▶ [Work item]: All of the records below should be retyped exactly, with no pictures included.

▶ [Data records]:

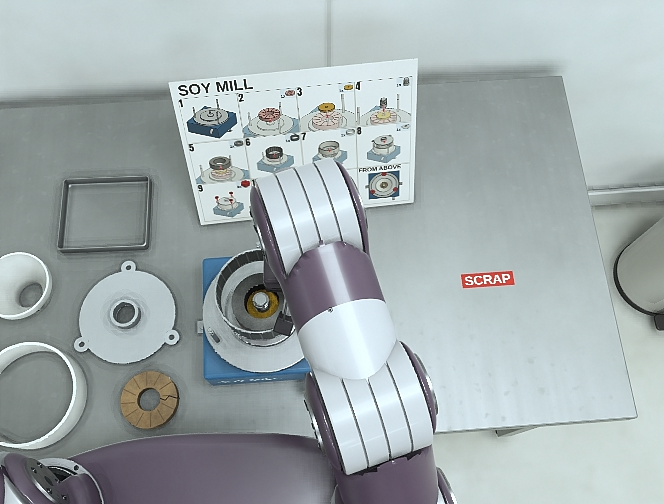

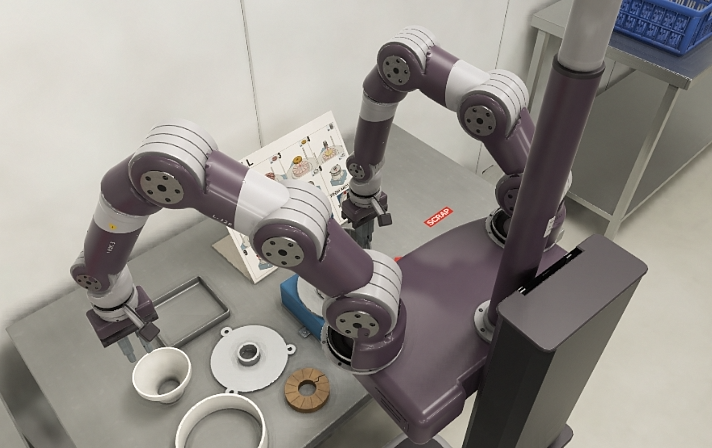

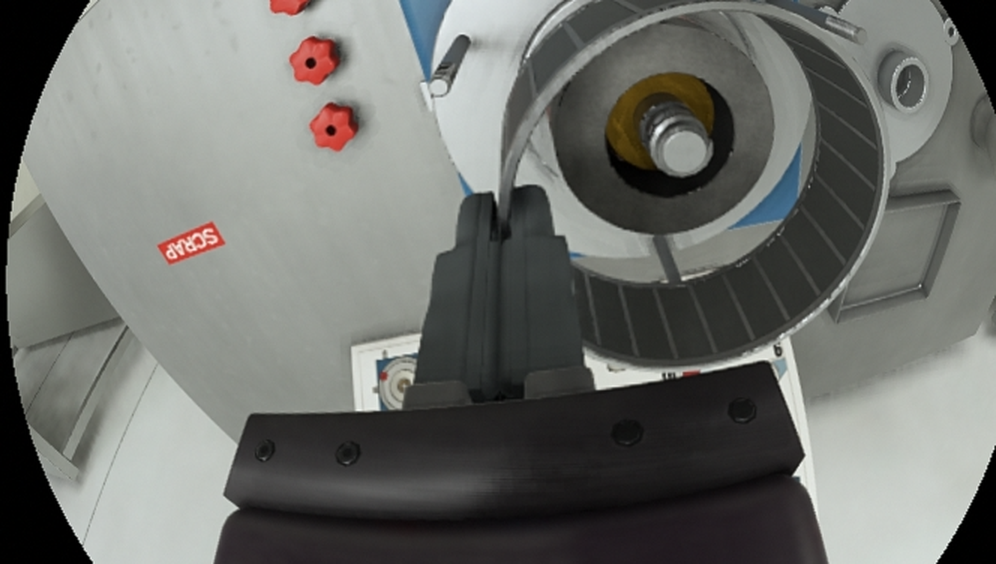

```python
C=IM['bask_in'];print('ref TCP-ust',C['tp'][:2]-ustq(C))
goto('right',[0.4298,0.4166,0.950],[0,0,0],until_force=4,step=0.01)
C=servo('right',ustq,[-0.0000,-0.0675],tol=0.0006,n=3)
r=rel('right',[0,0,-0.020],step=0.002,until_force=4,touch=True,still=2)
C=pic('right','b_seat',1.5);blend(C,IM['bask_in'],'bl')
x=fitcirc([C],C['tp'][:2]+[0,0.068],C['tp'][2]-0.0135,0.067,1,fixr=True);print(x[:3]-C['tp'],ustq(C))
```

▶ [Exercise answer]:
```python
C=IM['bask_in'];print('ref TCP-ust',C['tp'][:2]-ustq(C))
goto('right',[0.4298,0.4166,0.950],[0,0,0],until_force=4,step=0.01)
C=servo('right',ustq,[-0.0000,-0.0675],tol=0.0006,n=3)
r=rel('right',[0,0,-0.020],step=0.002,until_force=4,touch=True,still=2)
C=pic('right','b_seat',1.5);blend(C,IM['bask_in'],'bl')
x=fitcirc([C],C['tp'][:2]+[0,0.068],C['tp'][2]-0.0135,0.067,1,fixr=True);print(x[:3]-C['tp'],ustq(C))
```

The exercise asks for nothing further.